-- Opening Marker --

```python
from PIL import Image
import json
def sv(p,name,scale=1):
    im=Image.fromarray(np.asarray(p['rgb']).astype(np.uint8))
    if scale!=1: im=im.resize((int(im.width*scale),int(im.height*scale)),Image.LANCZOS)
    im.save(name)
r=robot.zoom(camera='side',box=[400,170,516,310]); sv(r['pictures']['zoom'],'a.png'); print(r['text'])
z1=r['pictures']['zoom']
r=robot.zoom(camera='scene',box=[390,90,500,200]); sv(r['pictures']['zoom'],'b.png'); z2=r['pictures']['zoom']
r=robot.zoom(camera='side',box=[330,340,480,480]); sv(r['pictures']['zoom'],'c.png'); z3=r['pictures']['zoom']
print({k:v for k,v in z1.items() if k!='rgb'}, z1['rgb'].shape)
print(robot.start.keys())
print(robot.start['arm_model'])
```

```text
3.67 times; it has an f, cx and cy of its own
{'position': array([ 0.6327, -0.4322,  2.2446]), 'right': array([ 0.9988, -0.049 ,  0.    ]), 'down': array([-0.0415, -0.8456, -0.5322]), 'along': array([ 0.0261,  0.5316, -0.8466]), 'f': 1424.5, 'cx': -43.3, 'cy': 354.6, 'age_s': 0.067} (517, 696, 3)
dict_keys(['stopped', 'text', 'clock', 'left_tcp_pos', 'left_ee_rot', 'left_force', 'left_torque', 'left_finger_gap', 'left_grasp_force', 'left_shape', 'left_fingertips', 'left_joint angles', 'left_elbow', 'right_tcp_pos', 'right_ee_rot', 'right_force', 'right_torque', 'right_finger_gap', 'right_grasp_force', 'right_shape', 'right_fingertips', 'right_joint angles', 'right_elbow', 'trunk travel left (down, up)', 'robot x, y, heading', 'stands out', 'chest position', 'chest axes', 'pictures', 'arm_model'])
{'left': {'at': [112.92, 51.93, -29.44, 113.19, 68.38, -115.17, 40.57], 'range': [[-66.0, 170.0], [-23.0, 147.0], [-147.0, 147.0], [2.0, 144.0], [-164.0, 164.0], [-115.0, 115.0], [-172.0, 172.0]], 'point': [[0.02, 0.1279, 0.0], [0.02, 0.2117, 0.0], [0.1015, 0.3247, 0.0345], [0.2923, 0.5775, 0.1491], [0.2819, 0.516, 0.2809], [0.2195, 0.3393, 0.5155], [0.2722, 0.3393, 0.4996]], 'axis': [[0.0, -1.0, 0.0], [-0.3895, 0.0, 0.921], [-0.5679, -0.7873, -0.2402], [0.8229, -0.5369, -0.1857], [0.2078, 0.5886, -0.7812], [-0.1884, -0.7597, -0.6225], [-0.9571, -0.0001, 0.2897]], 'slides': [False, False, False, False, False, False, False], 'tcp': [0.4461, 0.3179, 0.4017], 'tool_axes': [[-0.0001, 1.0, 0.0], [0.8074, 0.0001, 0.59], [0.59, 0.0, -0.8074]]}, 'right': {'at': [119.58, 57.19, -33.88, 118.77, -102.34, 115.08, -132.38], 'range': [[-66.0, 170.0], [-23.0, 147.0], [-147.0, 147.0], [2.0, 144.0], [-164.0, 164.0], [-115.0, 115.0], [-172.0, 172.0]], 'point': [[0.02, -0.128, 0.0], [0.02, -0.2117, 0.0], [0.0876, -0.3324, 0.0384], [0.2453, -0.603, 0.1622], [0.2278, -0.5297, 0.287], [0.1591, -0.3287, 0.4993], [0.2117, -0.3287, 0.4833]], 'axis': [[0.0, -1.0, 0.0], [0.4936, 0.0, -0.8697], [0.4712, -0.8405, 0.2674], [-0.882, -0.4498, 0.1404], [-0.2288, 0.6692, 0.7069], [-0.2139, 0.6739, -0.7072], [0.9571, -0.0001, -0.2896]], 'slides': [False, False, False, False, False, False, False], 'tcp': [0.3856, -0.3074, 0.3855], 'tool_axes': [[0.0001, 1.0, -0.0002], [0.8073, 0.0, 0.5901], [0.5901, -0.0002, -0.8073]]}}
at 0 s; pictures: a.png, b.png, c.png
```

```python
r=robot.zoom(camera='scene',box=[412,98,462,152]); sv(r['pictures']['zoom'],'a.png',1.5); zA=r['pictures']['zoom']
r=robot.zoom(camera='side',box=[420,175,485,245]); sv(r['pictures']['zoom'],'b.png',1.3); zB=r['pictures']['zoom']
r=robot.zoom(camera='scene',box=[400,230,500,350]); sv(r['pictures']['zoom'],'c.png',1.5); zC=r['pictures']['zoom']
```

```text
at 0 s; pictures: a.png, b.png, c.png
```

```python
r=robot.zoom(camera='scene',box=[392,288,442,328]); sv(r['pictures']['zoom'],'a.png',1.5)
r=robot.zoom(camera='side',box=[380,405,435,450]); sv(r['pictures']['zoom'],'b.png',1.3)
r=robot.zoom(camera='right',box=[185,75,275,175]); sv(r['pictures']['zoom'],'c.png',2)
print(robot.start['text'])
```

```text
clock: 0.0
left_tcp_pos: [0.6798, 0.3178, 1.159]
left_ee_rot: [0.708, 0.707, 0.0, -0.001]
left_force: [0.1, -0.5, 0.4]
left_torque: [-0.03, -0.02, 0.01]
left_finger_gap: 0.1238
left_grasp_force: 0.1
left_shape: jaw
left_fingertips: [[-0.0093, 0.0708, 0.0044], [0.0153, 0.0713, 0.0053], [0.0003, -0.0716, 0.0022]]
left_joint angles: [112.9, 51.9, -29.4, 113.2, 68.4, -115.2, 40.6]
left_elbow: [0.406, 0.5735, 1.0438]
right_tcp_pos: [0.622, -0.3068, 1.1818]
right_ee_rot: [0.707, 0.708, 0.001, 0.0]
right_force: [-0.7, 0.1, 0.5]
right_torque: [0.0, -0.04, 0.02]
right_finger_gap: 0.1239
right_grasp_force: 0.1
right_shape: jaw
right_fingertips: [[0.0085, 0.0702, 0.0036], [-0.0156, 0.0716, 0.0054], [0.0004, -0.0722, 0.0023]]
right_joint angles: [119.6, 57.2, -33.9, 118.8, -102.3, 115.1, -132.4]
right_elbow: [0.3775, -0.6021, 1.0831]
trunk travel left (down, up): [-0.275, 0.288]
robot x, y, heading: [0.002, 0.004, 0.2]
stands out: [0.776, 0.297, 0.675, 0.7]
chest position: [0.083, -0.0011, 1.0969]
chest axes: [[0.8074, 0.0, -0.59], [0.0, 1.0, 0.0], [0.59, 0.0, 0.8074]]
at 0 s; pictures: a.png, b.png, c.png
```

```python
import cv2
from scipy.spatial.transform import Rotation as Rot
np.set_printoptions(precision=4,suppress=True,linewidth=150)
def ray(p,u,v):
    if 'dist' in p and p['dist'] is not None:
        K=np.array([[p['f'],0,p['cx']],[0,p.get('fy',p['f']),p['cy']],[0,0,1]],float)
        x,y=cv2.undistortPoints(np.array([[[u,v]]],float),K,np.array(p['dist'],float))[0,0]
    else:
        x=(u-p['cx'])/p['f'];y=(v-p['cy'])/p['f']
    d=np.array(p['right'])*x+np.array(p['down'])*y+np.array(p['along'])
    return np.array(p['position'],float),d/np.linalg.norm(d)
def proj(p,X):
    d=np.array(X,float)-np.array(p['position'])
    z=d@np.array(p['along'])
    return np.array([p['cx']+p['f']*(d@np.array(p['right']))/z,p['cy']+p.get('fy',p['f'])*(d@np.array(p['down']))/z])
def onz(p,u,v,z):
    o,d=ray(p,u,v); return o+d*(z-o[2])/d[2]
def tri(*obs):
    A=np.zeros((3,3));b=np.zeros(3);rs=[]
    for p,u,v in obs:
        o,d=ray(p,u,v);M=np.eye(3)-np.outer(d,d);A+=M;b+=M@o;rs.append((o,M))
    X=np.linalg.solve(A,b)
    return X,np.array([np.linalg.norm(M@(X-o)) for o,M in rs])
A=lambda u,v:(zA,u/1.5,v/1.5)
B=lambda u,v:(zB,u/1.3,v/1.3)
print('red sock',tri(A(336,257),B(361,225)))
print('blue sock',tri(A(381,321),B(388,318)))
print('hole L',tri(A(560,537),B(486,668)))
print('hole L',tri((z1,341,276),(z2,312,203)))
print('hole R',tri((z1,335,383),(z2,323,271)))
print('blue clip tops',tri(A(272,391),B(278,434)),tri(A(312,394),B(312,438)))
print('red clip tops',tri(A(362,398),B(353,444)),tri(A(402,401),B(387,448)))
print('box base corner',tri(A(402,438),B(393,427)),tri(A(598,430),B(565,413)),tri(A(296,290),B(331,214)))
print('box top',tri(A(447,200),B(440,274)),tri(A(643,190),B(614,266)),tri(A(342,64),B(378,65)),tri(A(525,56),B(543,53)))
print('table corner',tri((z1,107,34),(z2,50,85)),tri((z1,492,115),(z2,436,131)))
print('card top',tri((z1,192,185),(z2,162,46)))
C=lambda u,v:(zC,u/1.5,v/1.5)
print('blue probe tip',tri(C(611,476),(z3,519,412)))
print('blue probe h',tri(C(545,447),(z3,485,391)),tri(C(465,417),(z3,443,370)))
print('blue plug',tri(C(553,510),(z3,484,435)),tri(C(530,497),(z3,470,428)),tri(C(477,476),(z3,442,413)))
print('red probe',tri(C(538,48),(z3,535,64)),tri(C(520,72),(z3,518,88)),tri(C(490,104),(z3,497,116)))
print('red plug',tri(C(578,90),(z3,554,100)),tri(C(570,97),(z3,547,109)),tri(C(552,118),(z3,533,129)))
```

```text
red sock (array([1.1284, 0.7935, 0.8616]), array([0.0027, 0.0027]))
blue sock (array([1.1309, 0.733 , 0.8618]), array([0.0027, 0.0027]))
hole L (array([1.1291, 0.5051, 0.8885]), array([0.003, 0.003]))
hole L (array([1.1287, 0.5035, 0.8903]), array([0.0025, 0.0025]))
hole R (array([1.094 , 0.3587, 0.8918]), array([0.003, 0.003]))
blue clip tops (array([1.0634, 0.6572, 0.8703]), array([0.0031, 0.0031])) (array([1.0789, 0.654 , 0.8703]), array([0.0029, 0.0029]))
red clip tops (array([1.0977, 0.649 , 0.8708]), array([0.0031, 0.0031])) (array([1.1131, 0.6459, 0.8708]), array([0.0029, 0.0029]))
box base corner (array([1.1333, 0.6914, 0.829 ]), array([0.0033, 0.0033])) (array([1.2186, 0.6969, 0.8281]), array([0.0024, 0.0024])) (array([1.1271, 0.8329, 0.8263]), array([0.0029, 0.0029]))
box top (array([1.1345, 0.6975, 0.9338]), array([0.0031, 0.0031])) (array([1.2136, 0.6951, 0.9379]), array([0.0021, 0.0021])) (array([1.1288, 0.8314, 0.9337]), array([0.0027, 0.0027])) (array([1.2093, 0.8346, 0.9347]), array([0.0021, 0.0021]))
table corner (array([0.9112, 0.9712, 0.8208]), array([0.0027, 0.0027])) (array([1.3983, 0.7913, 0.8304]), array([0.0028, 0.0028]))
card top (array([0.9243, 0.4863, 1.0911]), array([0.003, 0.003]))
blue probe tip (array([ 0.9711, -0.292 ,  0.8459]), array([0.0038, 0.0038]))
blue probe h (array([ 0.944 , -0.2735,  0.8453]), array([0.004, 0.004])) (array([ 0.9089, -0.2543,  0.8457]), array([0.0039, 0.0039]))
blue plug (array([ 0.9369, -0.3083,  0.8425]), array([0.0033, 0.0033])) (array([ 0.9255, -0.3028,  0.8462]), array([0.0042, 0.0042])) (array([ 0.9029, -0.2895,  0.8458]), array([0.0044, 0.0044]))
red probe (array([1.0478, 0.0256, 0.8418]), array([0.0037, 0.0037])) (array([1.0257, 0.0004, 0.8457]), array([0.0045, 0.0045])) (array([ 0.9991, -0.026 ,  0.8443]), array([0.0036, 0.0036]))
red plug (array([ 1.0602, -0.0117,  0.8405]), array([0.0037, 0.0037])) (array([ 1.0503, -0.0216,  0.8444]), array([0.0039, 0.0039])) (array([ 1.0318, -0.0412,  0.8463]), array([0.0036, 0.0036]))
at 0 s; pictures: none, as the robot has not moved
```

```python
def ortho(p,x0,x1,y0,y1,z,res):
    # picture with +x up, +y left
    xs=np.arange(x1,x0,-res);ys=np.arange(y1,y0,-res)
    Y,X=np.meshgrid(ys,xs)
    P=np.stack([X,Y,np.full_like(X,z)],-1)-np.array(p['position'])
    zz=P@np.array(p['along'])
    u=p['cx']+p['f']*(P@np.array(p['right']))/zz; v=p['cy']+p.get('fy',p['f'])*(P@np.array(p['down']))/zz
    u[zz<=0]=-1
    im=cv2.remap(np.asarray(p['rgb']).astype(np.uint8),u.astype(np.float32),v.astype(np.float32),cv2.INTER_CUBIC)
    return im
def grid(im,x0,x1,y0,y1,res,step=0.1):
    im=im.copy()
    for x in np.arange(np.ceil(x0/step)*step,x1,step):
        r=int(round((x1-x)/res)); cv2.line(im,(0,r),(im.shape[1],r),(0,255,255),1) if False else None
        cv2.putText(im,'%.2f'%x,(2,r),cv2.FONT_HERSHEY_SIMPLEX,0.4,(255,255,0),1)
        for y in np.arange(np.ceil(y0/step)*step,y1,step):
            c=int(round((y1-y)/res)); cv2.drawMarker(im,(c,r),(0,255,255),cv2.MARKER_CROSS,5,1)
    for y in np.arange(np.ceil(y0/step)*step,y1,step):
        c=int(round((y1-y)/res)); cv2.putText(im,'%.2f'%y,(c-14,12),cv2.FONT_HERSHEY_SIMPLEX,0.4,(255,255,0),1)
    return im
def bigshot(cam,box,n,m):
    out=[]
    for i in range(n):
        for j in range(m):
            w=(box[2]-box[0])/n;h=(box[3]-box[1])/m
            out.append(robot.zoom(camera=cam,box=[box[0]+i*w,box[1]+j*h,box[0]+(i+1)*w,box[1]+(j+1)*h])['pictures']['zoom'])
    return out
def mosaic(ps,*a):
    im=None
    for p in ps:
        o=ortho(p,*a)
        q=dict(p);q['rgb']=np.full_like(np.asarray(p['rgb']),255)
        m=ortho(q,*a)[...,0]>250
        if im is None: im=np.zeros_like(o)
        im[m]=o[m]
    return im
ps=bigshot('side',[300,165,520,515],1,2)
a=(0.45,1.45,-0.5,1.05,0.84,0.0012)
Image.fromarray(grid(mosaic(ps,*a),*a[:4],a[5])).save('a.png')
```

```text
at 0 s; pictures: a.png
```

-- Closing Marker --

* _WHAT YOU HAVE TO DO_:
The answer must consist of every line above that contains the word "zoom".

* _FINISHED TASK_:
r=robot.zoom(camera='side',box=[400,170,516,310]); sv(r['pictures']['zoom'],'a.png'); print(r['text'])
z1=r['pictures']['zoom']
r=robot.zoom(camera='scene',box=[390,90,500,200]); sv(r['pictures']['zoom'],'b.png'); z2=r['pictures']['zoom']
r=robot.zoom(camera='side',box=[330,340,480,480]); sv(r['pictures']['zoom'],'c.png'); z3=r['pictures']['zoom']
r=robot.zoom(camera='scene',box=[412,98,462,152]); sv(r['pictures']['zoom'],'a.png',1.5); zA=r['pictures']['zoom']
r=robot.zoom(camera='side',box=[420,175,485,245]); sv(r['pictures']['zoom'],'b.png',1.3); zB=r['pictures']['zoom']
r=robot.zoom(camera='scene',box=[400,230,500,350]); sv(r['pictures']['zoom'],'c.png',1.5); zC=r['pictures']['zoom']
r=robot.zoom(camera='scene',box=[392,288,442,328]); sv(r['pictures']['zoom'],'a.png',1.5)
r=robot.zoom(camera='side',box=[380,405,435,450]); sv(r['pictures']['zoom'],'b.png',1.3)
r=robot.zoom(camera='right',box=[185,75,275,175]); sv(r['pictures']['zoom'],'c.png',2)
            out.append(robot.zoom(camera=cam,box=[box[0]+i*w,box[1]+j*h,box[0]+(i+1)*w,box[1]+(j+1)*h])['pictures']['zoom'])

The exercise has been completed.